3. Number of Experts Used to Establish the Ground Truth for the Test Set and Their Qualifications
Not Applicable. This request is relevant for AI/ML validation where expert consensus establishes ground truth for diagnostic accuracy. Given this is a physical medical device (stent), the "ground truth" is established by engineering specifications, material science standards, and biocompatibility guidelines, rather than expert interpretation of medical images or data.
4. Adjudication Method for the Test Set
Not Applicable.

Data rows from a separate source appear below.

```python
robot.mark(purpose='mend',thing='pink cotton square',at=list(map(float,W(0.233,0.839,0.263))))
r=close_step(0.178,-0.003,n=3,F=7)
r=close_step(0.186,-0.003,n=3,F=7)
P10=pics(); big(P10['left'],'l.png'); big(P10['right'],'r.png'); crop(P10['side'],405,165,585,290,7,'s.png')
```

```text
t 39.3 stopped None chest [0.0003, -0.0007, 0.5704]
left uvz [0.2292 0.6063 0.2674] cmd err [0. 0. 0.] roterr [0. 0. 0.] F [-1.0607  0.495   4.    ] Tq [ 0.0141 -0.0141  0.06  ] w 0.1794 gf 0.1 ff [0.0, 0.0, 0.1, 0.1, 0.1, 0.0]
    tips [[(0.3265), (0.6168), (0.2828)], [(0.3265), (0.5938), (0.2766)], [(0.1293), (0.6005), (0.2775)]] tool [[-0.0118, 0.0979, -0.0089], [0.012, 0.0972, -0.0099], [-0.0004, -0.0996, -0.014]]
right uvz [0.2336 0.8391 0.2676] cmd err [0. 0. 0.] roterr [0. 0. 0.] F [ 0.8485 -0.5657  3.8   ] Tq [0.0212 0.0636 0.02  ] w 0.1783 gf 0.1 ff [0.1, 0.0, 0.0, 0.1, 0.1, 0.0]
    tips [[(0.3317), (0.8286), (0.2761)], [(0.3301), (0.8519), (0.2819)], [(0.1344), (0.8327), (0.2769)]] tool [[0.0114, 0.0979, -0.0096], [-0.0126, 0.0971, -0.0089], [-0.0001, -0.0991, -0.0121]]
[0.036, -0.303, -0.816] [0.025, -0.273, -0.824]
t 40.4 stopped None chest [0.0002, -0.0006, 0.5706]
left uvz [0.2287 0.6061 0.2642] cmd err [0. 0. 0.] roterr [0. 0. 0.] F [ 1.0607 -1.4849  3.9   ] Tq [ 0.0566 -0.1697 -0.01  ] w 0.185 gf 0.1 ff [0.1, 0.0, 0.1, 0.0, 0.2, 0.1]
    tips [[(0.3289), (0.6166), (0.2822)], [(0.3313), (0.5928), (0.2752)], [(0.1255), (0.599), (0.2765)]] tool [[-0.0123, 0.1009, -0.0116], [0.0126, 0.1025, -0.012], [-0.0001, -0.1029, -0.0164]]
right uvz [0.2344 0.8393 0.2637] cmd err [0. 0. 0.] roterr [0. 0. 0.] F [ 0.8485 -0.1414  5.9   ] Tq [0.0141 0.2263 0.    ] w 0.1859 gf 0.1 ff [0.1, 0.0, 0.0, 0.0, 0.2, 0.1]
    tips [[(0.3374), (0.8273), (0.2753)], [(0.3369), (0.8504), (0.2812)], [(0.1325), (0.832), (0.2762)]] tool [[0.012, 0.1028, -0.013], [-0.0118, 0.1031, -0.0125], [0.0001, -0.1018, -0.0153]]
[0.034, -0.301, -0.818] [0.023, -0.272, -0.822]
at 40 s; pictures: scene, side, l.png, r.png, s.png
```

Adjudication methods (e.g., 2+1, 3+1) are used to resolve disagreements among human readers or experts in diagnostic studies to establish a consensus ground truth. This is not relevant for the bench and biocompatibility testing of a physical device.
5. If a Multi-Reader Multi-Case (MRMC) Comparative Effectiveness Study was done, and the effect size of how much human readers improve with AI vs without AI assistance
Not Applicable. This is a physical medical device (stent), not an AI-based diagnostic tool that assists human readers.
6. If a standalone (i.e., algorithm only without human-in-the-loop performance) was done
Not Applicable. This is a physical medical device (stent), not a standalone algorithm.
7. The type of ground truth used
The "ground truth" for this device's performance is based on:
- Engineering specifications and standards: For mechanical properties, dimensions, deployment accuracy, etc.
- Biocompatibility standards (e.g., ISO 10993): For material safety tests.
- Comparison to predicate devices: For comparative bench testing, the performance of the predicate devices serves as a benchmark for what is considered acceptable.
8. The sample size for the training set
Not Applicable. This document describes a physical medical device, not an AI/ML model that requires a training set.
9. How the ground truth for the training set was established
Not Applicable. As there is no AI/ML model, there is no training set or associated ground truth.
§ 878.3610 Esophageal prosthesis.
(a)
Identification. An esophageal prosthesis is a rigid, flexible, or expandable tubular device made of a plastic, metal, or polymeric material that is intended to be implanted to restore the structure and/or function of the esophagus. The metal esophageal prosthesis may be uncovered or covered with a polymeric material. This device may also include a device delivery system.(b)
Classification. Class II. The special control for this device is FDA's “Guidance for the Content of Premarket Notification Submissions for Esophageal and Tracheal Prostheses.”